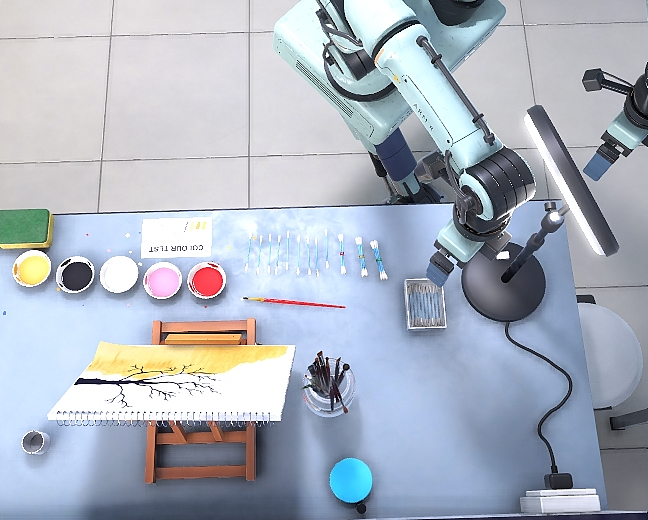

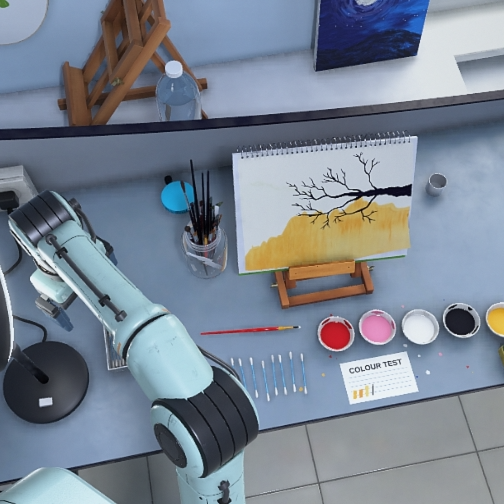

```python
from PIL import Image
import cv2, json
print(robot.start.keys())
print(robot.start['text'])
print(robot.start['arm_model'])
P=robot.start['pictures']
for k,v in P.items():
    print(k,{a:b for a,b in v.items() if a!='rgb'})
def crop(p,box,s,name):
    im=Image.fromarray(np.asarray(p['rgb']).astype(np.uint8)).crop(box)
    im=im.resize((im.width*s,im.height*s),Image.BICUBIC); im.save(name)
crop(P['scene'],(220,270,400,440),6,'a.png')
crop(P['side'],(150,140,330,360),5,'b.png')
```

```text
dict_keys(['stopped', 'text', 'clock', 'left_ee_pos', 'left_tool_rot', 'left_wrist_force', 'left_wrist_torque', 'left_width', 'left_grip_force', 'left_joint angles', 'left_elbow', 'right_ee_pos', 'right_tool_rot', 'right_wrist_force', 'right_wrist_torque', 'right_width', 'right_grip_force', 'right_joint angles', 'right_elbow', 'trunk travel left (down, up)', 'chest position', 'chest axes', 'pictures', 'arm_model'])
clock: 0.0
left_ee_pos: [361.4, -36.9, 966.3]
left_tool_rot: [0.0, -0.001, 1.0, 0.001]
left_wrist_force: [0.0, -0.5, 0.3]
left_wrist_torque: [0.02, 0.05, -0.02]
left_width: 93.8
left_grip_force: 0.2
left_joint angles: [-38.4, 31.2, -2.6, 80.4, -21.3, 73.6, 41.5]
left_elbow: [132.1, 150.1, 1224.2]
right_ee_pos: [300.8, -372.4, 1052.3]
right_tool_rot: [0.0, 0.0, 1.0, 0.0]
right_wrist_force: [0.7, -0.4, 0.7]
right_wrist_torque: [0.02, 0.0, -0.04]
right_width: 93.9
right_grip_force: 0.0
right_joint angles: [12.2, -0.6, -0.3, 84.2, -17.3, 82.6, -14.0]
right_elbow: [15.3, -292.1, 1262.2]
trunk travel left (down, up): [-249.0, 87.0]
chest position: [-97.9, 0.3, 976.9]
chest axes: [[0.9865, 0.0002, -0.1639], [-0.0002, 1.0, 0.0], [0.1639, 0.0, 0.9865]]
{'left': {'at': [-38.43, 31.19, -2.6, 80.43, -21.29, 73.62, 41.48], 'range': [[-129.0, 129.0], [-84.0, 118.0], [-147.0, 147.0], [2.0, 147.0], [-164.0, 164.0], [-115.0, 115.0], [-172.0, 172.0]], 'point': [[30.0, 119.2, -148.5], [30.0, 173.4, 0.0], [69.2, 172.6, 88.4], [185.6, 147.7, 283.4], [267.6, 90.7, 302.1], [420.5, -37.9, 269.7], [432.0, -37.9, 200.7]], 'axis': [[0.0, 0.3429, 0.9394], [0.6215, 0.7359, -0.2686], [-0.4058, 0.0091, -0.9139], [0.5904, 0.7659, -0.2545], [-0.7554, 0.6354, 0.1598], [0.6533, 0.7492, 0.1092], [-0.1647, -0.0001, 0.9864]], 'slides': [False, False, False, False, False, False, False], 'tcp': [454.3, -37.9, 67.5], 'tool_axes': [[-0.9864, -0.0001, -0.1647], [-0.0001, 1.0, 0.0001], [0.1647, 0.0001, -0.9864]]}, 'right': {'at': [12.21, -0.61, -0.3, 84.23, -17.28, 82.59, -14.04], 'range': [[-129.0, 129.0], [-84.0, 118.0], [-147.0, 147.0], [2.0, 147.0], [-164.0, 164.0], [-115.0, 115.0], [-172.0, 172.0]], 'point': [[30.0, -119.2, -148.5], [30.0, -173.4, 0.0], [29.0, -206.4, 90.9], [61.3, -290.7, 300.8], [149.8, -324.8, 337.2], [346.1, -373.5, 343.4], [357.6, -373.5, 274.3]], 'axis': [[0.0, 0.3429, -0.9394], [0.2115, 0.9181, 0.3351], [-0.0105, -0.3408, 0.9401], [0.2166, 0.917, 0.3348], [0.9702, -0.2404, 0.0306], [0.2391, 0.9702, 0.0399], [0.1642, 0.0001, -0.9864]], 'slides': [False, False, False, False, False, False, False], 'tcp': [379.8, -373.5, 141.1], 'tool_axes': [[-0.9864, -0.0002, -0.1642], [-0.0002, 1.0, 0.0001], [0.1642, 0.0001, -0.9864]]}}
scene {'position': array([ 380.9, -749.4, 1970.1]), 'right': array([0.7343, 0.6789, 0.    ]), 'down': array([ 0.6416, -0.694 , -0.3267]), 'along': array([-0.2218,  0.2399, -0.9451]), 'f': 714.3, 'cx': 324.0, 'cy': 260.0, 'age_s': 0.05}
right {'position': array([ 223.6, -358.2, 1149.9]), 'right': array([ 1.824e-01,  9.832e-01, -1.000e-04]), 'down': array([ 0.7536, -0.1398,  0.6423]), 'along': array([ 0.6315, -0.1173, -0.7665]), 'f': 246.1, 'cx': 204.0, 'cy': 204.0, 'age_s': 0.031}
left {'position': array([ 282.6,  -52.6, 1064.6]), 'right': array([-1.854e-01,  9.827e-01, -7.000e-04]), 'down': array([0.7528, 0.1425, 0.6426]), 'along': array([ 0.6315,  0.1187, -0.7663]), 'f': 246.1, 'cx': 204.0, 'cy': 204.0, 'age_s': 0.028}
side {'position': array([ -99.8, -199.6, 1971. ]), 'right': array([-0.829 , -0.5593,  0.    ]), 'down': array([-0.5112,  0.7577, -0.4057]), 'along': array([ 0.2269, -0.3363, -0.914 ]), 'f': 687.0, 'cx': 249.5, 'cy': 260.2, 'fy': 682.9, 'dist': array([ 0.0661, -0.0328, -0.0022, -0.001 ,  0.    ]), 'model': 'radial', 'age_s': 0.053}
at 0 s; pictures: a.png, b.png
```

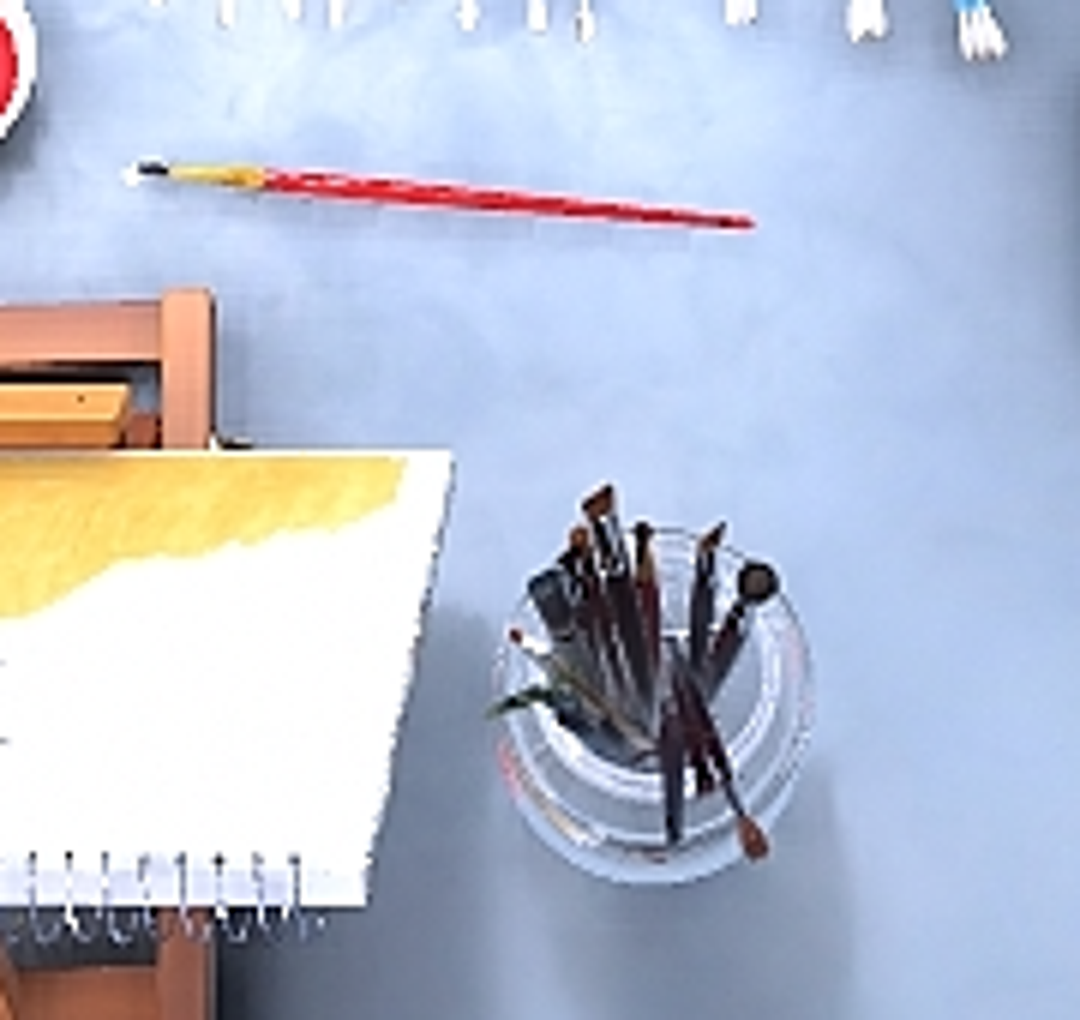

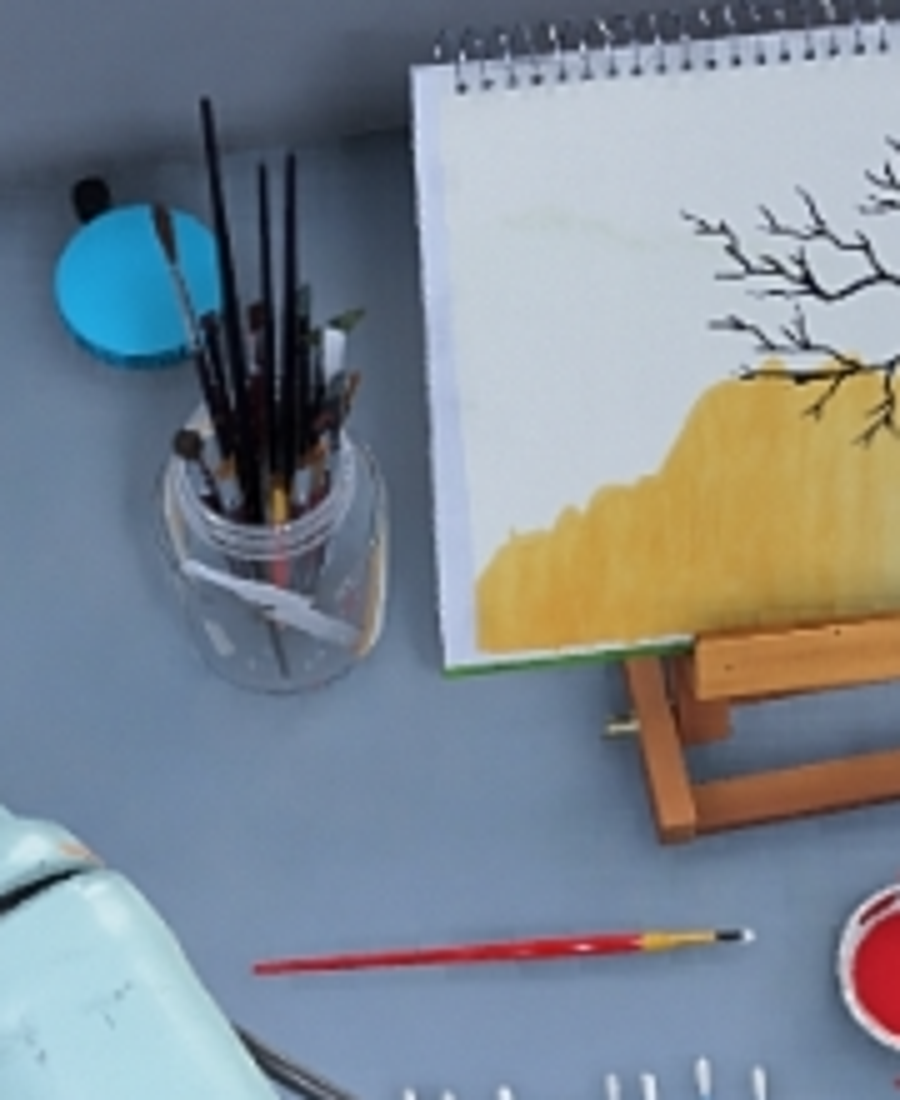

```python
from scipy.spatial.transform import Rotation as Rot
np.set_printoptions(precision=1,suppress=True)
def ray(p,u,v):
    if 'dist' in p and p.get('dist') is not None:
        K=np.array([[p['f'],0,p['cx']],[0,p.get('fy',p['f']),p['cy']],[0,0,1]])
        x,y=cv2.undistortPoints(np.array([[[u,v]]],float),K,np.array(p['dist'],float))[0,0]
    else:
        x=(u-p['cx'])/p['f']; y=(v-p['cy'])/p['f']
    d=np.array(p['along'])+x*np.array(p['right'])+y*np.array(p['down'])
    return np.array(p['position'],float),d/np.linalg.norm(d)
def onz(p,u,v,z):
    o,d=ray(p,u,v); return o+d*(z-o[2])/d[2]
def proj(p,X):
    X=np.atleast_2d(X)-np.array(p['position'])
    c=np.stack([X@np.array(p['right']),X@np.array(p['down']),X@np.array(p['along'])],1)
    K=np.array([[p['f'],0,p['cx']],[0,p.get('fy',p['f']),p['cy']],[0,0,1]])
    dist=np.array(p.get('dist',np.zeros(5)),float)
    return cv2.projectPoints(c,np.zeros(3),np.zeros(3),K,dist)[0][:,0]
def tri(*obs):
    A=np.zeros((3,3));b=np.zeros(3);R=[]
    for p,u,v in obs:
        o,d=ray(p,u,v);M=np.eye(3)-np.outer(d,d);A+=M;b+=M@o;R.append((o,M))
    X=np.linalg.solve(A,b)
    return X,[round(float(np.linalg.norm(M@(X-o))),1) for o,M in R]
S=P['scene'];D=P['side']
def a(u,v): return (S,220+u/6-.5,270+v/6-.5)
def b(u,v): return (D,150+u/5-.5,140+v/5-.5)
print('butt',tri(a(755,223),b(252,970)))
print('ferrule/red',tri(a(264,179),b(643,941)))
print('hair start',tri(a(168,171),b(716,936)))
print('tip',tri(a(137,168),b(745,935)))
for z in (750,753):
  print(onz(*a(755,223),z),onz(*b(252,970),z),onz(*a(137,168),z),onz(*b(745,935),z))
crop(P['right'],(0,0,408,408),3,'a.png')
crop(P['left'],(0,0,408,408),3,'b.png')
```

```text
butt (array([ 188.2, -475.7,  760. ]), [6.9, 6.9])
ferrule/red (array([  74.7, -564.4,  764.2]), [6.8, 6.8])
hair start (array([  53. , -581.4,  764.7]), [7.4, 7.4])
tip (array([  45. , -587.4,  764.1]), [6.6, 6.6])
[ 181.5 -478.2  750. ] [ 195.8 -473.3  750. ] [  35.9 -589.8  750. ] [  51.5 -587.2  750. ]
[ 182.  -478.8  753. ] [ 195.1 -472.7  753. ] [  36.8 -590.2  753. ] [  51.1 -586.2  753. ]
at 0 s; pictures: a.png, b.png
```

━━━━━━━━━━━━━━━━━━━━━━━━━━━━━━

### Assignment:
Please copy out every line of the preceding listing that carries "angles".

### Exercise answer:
dict_keys(['stopped', 'text', 'clock', 'left_ee_pos', 'left_tool_rot', 'left_wrist_force', 'left_wrist_torque', 'left_width', 'left_grip_force', 'left_joint angles', 'left_elbow', 'right_ee_pos', 'right_tool_rot', 'right_wrist_force', 'right_wrist_torque', 'right_width', 'right_grip_force', 'right_joint angles', 'right_elbow', 'trunk travel left (down, up)', 'chest position', 'chest axes', 'pictures', 'arm_model'])
left_joint angles: [-38.4, 31.2, -2.6, 80.4, -21.3, 73.6, 41.5]
right_joint angles: [12.2, -0.6, -0.3, 84.2, -17.3, 82.6, -14.0]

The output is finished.